INTERPRETED SEDIMENTARY STRUCTURES IN THE LITTLETON FORMATION, BOLTON CONNECTICUT

The Siluro-Devonian transgressive sequence in the Bronson Hill Terrane is interpreted from the metamorphic rocks at Bolton Notch State Park in Bolton, Connecticut. The rocks were described and mapped at a reconnaissance level as part of an initiative of the Connecticut Geological Survey to make the geology of the state parts accessible to the public. The rocks are exposed in a series of cliffs on the right-side-up limb of the overturned Great Hill Syncline. Although the rocks have experienced extensive deformation, the section at Bolton Notch does not appear to be sheared. Foliation and bedding appear coincident.
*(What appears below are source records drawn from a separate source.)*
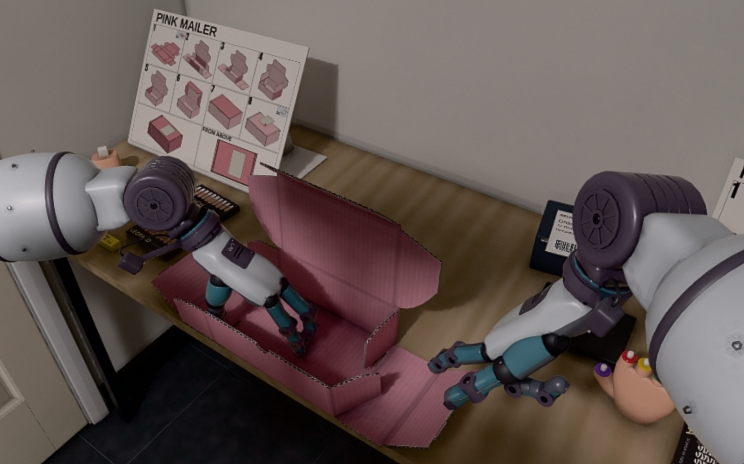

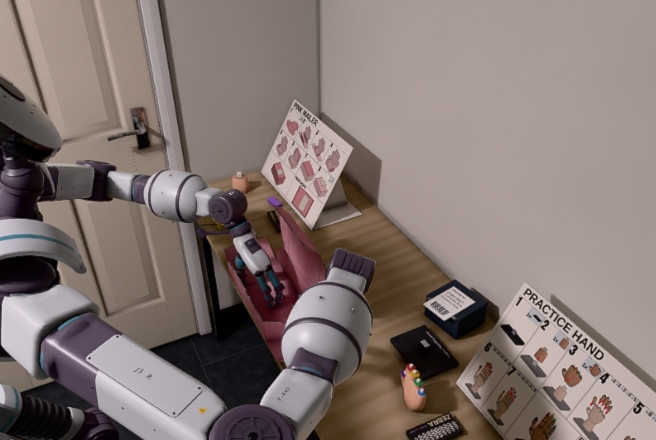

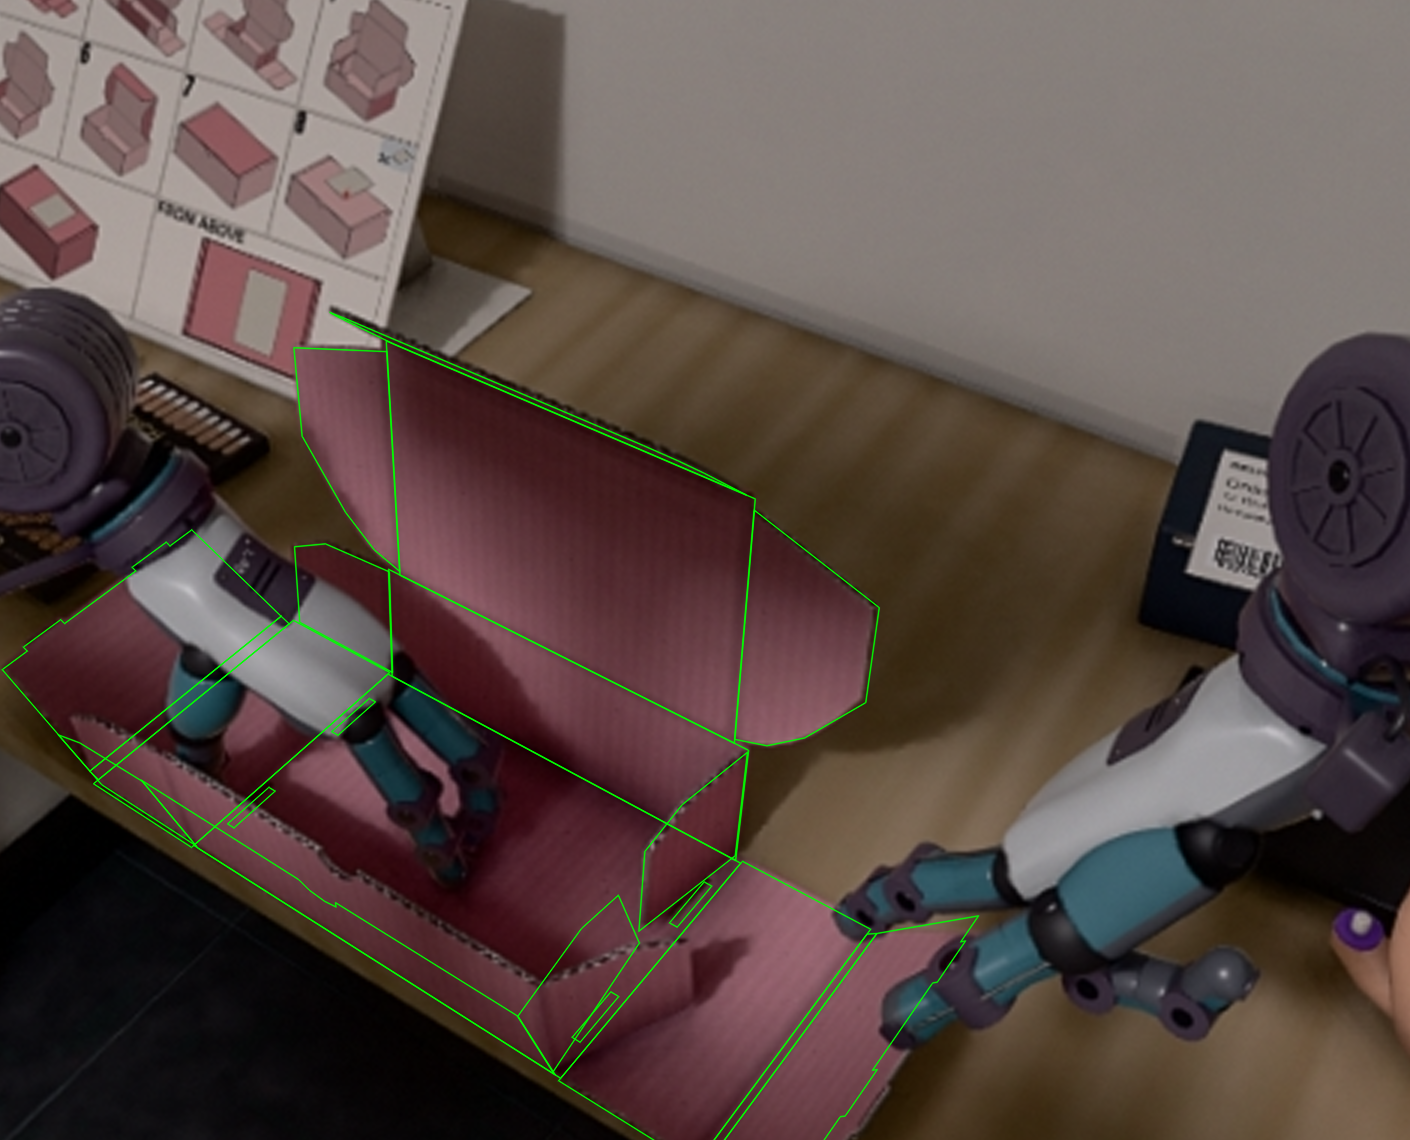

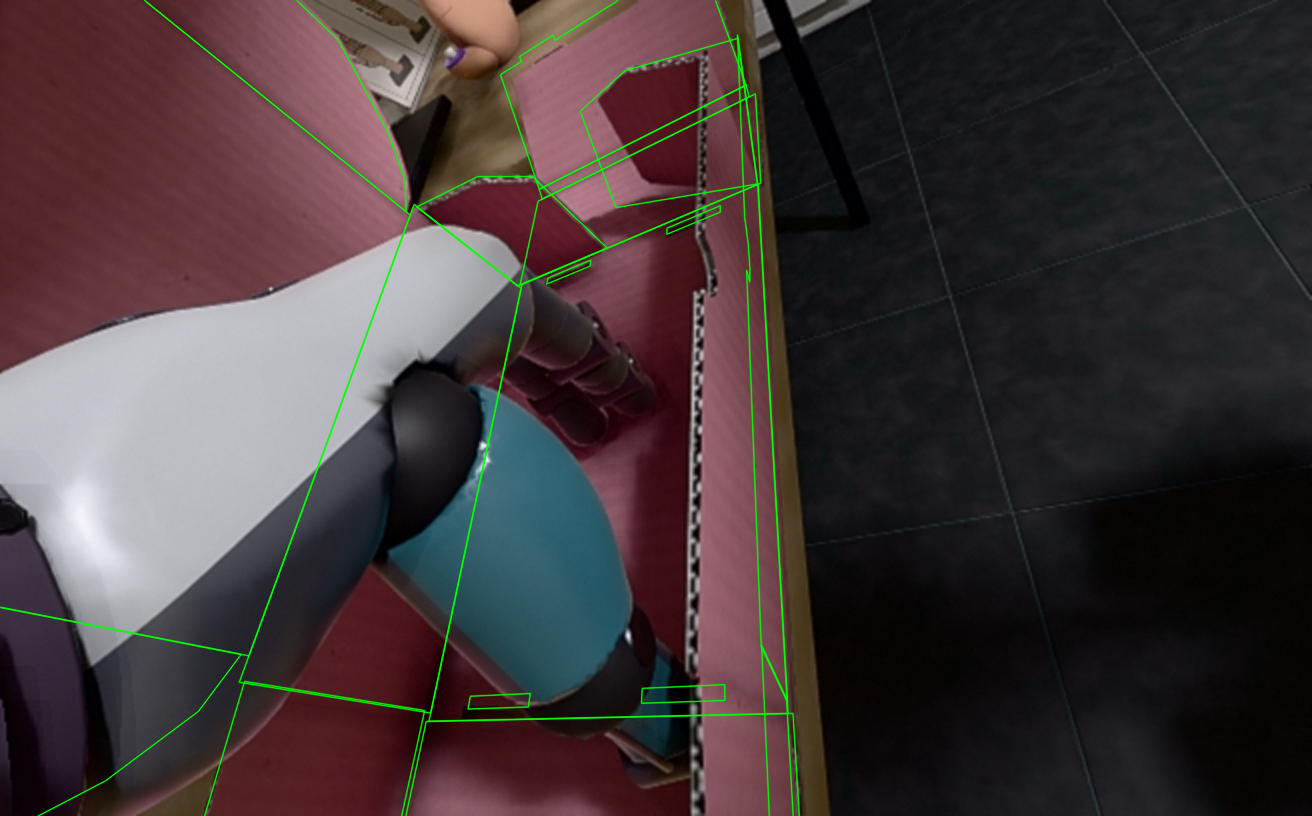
The Silurian Clough Quartzite, 10-12 m thick, is coarser grained and thicker bedded at its base and grades upward to mica schist. Mica schist and the overlying calcareous Fitch Formation are together 20-25 m thick. The Fitch Formation is overlain with a sharp contact by the Devonian Littleton Formation, ~120 m thick, which contains garnets and staurolites in the lower part and lenses of grey graphic quartzite in the upper part. The quartzite lenses have previously been interpreted as sheared-off noses of isoclinal folds within the Littleton. The lenses however contain graded beds that are all right-side-up. They have erosional bases that appear channel like, on the bottom side of the lenses and are convex downward within the lenses. We interpret these data to suggest that the lenses are submarine channel deposits rather than sheared fold noses. Shearing does not appear intense at Bolton Notch.

Protoliths were quartz sandstone, mud rocks and calcareous mud rocks. Initial sedimentation of what would become the Clough Quartzite took place in near shore marine conditions. Decreasing grain-size and increasing mud content (now schist) suggest deepening conditions. The calcareous content suggest possible fossils in the protolith and deposition in offshore environments. Finally the lens-like sand bodies in the Littleton suggest deeper water submarine channels. Graphite in these sand bodies may have once been hydrocarbons.